Following exposure of 10⁸ cfu/mL of P. multocida to the maximum tissue drug concentration of the drugs tested, significant differences in kill rates between the drugs were not seen in the 30 min, 1 h, and 2 h following drug exposure (Table 4). Pradofloxacin killed 97.0%, 99.7%, and 99.99% of cells following 30 min, 4 h, and 24 h of drug exposure; for enrofloxacin, those values were 62.9%, 94.7%, and 97.1%. Maximal killing (47.6%) in the presence of florfenicol occurred following 24 h of drug exposure. Growth occurred at all time points in the presence of tulathromycin. Maximal killing (3.4%) in the presence of tildipirosin occurred following 24 h of drug exposure. Ceftiofur killed 32.9%, 78.1%, and 93.5% of cells following 30 min, 4 h, and 24 h of drug exposure. Following 4 h of drug exposure, pradofloxacin (3.1 log₁₀, 99.7% kill) killed more cells than tildipirosin (growth, p = 0.0313). Following 12 h of drug exposure, enrofloxacin (2.7 log₁₀, 97.7% kill) killed more cells than tulathromycin (growth, p = 0.0294) and pradofloxacin (3.6 log₁₀, 99.9% kill) killed more cells than tildipirosin (growth, p = 0.0019) and tulathromycin (p = 0.0001). Pradofloxacin killed more cells than florfenicol (growth, p = 0.0144). Following 24 h of drug exposure, pradofloxacin (4.5 log₁₀, 99.99% kill) killed more cells than ceftiofur (1.2 log₁₀, 93.5% kill, p = 0.0066), florfenicol (0.2 log₁₀, 47.6% kill, p = 0.0001), tildipirosin (0.1 log₁₀, 3.4% kill, p < 0.0001), and tulathromycin (growth, p < 0.0001). Enrofloxacin (2.9 log₁₀, 97.1% kill) killed more cells than tulathromycin (p = 0.0095). Statistically significant differences were seen for treatment, time, and treatment by time (p values from 0.0037–<0.0001) for all comparisons.

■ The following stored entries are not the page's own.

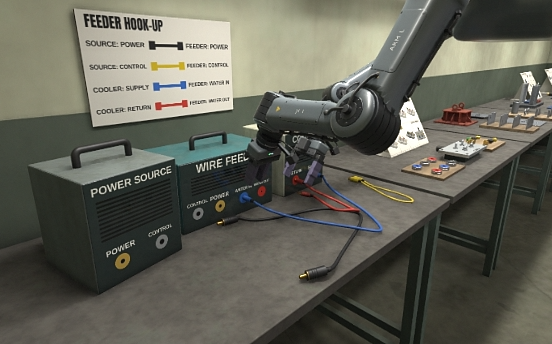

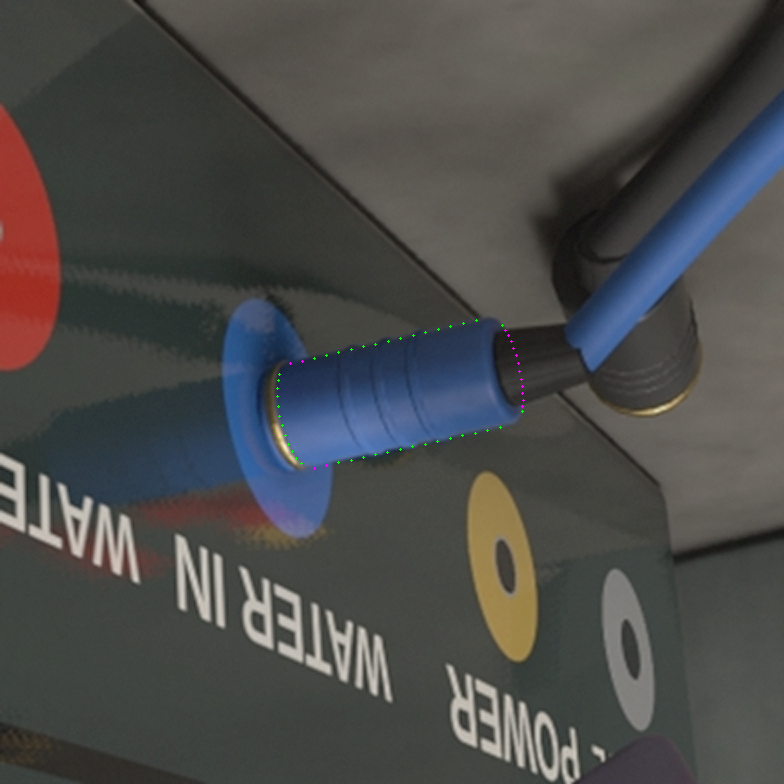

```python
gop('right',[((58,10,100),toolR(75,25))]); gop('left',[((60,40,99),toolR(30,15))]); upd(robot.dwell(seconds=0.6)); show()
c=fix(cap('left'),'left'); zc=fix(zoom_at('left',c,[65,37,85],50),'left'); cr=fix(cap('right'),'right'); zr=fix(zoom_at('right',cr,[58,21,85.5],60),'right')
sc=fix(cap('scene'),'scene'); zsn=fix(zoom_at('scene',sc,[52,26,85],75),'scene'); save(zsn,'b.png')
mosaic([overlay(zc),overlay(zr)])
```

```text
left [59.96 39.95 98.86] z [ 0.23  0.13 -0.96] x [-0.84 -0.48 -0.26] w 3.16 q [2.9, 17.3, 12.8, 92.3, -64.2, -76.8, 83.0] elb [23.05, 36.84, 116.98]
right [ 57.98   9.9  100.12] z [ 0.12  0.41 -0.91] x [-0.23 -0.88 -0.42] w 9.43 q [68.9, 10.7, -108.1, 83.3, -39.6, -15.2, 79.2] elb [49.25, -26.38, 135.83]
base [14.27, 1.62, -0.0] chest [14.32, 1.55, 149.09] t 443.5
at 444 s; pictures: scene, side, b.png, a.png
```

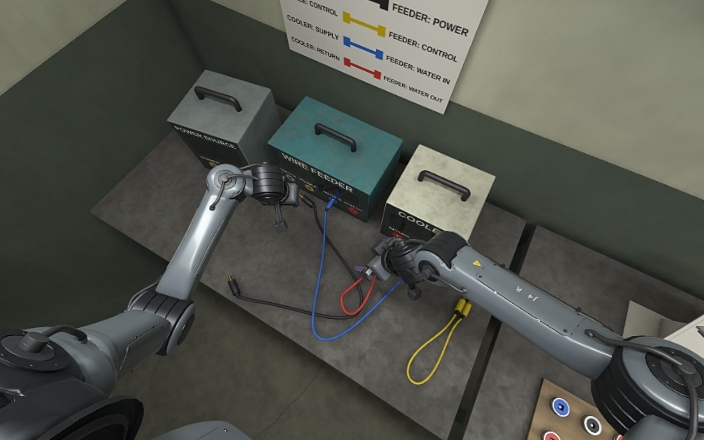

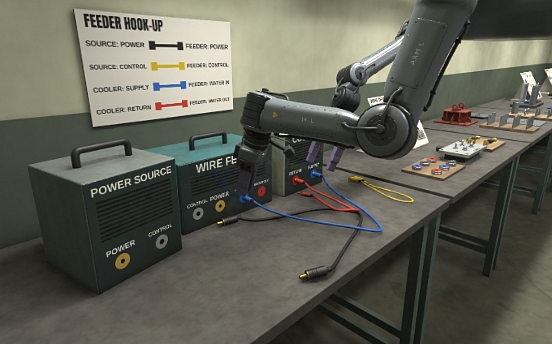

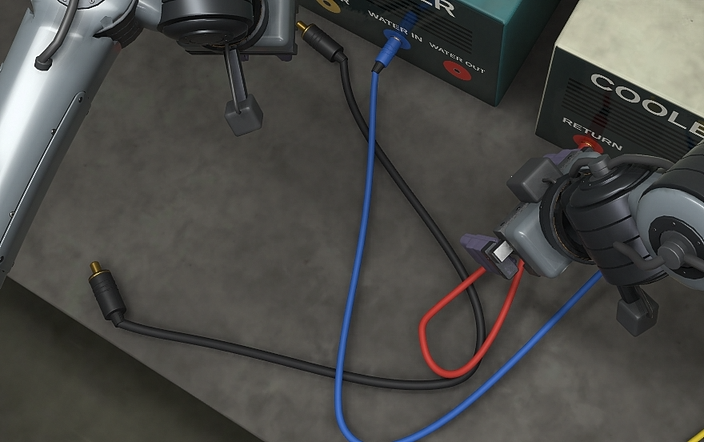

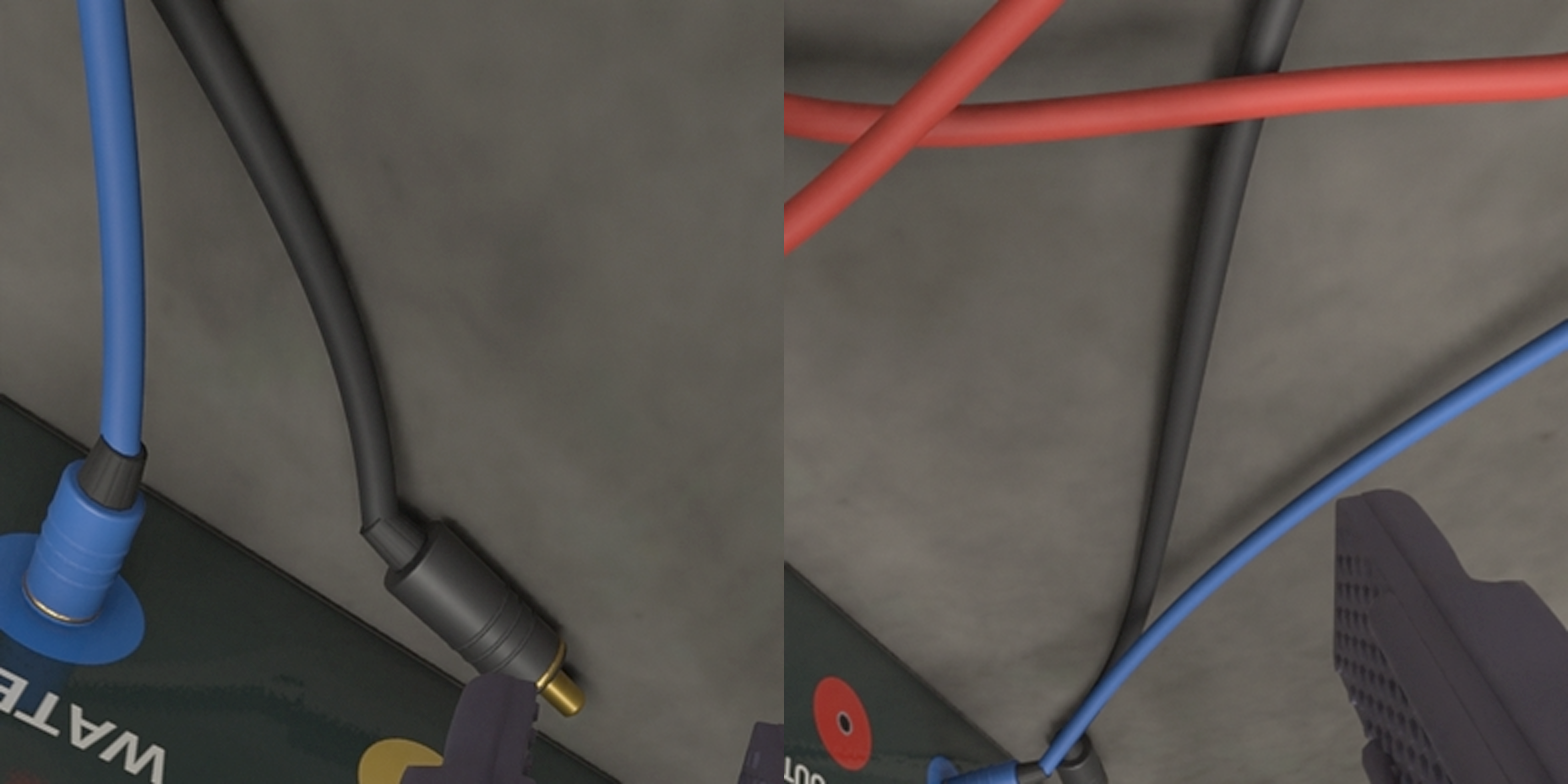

Following exposure of 10⁹ cfu/mL of P. multocida to the maximum tissue drug concentration of the drugs tested, statistically significant kill rates were not seen between the drugs following 30 min, 1, 2, 4, 6, and 12 h of drug exposure (Table 5). Pradofloxacin killed 73.6%, 94.2%, and 99.9% of cells following 30 min, 4 h, and 24 h of drug exposure; for enrofloxacin, those values were 36.9%, 62.1%, and 96.2%; for ceftiofur, those values were 4.5%, 13.7%, and 89.9%. Maximal killing (57.7%) in the presence of florfenicol occurred following 24 h of drug exposure. Minimal killing (4.4–14.9%) in the presence of tildipirosin and tulathromycin occurred following 30 min to 2 h following drug exposure, but growth occurred at all other time points for both drugs. Following 24 h of drug exposure, pradofloxacin (5.5 log₁₀, 99.9% kill) killed more cells than ceftiofur (1.1 log₁₀, 89.9% kill, p = 0.0004), enrofloxacin (1.6 log₁₀, 96.2% kill, p = 0.0019), florfenicol (0.5 log₁₀, 57.7% kill, p < 0.0001), tildipirosin (growth, p < 0.0001), and tulathromycin (growth, p < 0.0001). Statistically significant differences were seen for treatment, time, and treatment by time (p values from 0.0156–<0.0063) for all comparisons.